Ain-ye. Suffixe phonétique, pour ain.
Afin de
rendre la prononciation de main, train, bain, etc., il faut
écrire ces mots : main-ye, train-ye, etc. Cette remarque
peut s'appliquer à tout le patois boullenois.
Aite. Suffixe, pour aitre : maite, traite, naite, paraîte.
Ai-ye, pour ai : balai-ye, brai-ye, etc.
Al pour ail : détal, traval et aie pour aille : faut
qu' z' ale, batale, pécale, etc.
Alarzir. Elargir, changement de l'e en a.
A l' côte (Eté). Etre ruiné.
Al ou aile pour elle. pron. Changement del'e en a.
Aller à dorlots, loc. Aller chez un orfèvre acheter
les bagues, boucles d'oreilles, etc., lorsqu'on va se marier.
Aller au pain, loc. ~ Mendier.
Aller dehors, loc. Sortir du port.
Alouans, Alouons ou haloin, Sorte de moufle ou gants sans doigts que les marins mettent pour travailler.
Aloze, Sablier placé sur le pont, dont le sable
en s'écoulant marque le temps des quarts ou heures
de service actif à bord.
Amarette, Petite armoire. Les marins disent
amaire et ormoire pour armoire, comme les paysans.

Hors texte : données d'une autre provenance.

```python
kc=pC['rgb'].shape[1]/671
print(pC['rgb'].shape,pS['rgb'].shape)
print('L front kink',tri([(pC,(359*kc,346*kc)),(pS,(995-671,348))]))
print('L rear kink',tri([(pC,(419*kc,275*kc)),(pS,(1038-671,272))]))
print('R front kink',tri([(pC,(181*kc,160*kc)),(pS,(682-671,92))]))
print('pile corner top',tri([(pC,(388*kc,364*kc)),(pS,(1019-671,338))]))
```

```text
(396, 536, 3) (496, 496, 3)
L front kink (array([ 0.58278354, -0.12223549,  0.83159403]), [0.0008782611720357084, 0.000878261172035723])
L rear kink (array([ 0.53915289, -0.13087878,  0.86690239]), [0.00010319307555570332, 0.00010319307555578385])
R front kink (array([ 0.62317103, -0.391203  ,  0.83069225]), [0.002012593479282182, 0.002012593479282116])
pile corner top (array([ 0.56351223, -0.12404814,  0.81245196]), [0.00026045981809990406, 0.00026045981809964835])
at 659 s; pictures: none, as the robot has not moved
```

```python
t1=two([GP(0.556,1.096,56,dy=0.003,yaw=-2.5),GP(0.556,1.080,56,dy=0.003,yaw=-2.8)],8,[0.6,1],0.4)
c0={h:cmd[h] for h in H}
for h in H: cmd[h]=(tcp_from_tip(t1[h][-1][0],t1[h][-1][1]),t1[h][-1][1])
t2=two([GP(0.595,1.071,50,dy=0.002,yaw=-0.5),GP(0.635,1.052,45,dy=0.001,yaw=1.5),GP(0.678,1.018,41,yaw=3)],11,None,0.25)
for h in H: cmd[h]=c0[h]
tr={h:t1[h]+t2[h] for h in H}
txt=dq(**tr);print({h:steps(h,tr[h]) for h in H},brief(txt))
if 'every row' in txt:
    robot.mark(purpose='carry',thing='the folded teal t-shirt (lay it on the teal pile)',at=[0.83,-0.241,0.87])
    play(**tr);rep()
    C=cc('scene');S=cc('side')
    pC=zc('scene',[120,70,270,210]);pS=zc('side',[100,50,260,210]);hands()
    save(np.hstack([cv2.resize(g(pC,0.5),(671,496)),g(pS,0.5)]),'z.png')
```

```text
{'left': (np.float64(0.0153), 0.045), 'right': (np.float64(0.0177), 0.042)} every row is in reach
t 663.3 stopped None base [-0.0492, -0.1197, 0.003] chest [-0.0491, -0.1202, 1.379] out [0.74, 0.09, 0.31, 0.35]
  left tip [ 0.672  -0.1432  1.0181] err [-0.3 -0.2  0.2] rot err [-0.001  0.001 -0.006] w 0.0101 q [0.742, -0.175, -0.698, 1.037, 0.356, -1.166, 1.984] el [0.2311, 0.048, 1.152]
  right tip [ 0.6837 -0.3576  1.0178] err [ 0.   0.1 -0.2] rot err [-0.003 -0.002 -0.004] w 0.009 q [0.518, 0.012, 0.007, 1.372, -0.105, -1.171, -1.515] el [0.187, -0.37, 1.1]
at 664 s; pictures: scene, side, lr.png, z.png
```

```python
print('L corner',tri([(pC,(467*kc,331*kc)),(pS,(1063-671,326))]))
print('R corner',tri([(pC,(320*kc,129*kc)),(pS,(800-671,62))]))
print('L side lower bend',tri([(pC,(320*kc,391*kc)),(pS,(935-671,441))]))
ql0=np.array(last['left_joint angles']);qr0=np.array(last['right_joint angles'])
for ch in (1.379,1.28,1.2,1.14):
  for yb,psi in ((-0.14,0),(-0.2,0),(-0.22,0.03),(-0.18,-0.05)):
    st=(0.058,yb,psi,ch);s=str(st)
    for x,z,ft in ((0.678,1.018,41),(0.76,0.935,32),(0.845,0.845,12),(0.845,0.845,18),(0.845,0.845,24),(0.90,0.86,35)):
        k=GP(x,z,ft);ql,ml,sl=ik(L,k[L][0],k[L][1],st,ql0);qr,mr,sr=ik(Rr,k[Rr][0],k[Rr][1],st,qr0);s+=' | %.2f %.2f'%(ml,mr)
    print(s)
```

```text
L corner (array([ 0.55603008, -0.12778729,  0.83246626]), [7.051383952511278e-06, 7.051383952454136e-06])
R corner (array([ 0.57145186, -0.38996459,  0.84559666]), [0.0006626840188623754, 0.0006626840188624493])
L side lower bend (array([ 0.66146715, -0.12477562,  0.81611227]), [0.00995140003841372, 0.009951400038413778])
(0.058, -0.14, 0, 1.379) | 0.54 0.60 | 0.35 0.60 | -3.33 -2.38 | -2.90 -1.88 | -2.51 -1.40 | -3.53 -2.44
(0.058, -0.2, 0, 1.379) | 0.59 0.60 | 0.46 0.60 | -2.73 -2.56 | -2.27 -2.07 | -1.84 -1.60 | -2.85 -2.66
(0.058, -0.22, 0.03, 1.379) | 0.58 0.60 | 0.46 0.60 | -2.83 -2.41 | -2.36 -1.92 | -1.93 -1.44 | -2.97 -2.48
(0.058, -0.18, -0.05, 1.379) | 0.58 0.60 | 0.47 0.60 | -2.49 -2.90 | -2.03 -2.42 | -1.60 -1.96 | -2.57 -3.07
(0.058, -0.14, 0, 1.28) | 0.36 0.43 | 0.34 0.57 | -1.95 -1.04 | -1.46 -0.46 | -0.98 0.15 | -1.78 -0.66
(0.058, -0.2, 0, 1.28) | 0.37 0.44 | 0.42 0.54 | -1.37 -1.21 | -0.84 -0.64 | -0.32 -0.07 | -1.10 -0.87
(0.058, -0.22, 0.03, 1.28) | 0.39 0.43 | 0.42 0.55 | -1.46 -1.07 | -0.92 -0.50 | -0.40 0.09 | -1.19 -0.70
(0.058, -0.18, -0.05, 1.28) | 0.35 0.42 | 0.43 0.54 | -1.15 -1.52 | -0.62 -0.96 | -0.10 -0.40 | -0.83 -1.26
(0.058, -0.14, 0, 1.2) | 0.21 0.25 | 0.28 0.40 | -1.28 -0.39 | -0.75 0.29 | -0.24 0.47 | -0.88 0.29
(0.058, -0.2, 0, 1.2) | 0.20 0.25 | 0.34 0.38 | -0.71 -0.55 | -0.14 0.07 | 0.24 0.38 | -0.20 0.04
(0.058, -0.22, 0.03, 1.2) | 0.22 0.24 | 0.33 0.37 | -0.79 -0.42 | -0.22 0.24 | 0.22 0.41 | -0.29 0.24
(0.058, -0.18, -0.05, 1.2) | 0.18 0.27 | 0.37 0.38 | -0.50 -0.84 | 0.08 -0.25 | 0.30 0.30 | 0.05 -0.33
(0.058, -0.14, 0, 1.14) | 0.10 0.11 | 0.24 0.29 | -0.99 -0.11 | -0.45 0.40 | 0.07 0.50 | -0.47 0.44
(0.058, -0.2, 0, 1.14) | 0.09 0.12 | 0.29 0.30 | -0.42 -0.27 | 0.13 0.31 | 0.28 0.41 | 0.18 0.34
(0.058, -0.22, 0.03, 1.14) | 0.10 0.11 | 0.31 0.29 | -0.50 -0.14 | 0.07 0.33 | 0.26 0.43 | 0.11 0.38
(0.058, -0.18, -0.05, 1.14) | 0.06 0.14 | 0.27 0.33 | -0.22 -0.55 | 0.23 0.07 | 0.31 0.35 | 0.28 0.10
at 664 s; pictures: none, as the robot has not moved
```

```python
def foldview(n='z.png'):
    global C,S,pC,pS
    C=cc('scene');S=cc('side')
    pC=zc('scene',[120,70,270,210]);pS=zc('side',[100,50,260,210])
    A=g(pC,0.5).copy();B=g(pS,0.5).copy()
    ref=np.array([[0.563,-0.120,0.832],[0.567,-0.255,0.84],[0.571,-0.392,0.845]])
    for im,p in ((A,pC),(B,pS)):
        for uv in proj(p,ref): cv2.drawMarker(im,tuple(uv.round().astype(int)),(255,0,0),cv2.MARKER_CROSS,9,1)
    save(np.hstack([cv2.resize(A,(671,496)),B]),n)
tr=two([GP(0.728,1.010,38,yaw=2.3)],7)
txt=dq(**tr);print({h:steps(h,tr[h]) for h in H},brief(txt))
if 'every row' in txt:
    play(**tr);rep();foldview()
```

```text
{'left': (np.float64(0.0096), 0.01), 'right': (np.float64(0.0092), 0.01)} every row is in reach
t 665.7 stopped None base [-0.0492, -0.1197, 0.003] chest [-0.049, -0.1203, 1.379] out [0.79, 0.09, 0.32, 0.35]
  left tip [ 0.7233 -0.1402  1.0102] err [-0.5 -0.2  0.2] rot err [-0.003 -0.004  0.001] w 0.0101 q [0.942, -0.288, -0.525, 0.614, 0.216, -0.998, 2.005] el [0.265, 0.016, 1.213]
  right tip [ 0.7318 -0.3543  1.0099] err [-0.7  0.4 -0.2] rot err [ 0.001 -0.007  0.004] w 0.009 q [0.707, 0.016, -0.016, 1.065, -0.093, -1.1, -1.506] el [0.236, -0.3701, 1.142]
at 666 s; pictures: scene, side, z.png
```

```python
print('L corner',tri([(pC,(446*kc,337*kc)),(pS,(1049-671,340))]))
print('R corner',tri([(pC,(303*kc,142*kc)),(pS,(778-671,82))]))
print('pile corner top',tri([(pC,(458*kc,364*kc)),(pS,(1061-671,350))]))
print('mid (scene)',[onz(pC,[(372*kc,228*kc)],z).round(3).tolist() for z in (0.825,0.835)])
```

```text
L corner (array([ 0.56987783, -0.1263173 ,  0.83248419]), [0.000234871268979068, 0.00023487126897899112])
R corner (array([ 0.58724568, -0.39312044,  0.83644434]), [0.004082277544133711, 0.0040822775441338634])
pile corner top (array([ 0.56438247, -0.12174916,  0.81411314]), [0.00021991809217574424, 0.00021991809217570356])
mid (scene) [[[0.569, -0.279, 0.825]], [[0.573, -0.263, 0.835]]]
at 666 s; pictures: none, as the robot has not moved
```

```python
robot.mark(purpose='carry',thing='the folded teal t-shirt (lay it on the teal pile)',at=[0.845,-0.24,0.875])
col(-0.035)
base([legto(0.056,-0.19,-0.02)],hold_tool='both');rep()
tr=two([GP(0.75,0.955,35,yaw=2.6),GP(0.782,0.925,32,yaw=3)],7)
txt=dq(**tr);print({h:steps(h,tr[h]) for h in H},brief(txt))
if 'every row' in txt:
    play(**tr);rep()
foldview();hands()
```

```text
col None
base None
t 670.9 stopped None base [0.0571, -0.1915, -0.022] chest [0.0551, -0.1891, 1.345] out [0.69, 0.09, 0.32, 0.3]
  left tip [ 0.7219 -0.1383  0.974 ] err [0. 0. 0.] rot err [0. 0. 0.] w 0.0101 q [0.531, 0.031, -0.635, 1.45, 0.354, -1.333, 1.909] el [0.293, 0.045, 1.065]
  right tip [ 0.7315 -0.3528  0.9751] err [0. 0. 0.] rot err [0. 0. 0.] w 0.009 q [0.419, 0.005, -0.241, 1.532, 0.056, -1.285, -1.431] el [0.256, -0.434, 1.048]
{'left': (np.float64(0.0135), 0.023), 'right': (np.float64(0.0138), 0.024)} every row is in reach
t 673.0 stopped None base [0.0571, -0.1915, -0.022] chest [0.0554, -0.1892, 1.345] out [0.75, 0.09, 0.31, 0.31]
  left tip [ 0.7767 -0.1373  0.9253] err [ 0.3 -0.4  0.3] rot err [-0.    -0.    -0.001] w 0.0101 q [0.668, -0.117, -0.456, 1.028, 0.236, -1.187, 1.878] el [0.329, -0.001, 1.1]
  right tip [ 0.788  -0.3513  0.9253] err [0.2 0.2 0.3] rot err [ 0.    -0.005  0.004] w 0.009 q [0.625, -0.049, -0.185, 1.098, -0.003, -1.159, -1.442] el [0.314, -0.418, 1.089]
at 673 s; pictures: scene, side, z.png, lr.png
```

Ambe et embe. Suffixe, pour amble, ambre et
embre : Membe, décembe, etc.
Ambitionneiux, Ambitionneuse, adj. Ambitieux et ambitieuse.
Amets, Amers. Avoir des amets ou des points
de repère sur terre, tels que maisons, moulins, églises,
que l'on remarque en plaçant les cordes en mer, afin de
les retrouver.
Les amets sers'ent aussi pour s'orienter.
Amiral du hable. Celui qui a gagné le plus dans la
harengaison.
Il est curieux de voir le vieux mot hable, port, subsister dans le langage des marins.
Ance. Suffixe, pour anche : blance, démence, mance. etc.
Ande et ende. Suffixe, pour andre et endre, répande, tende, fende.
Angouce. Douleur subite.
Anze pour ange : étranze, m élanze, etc.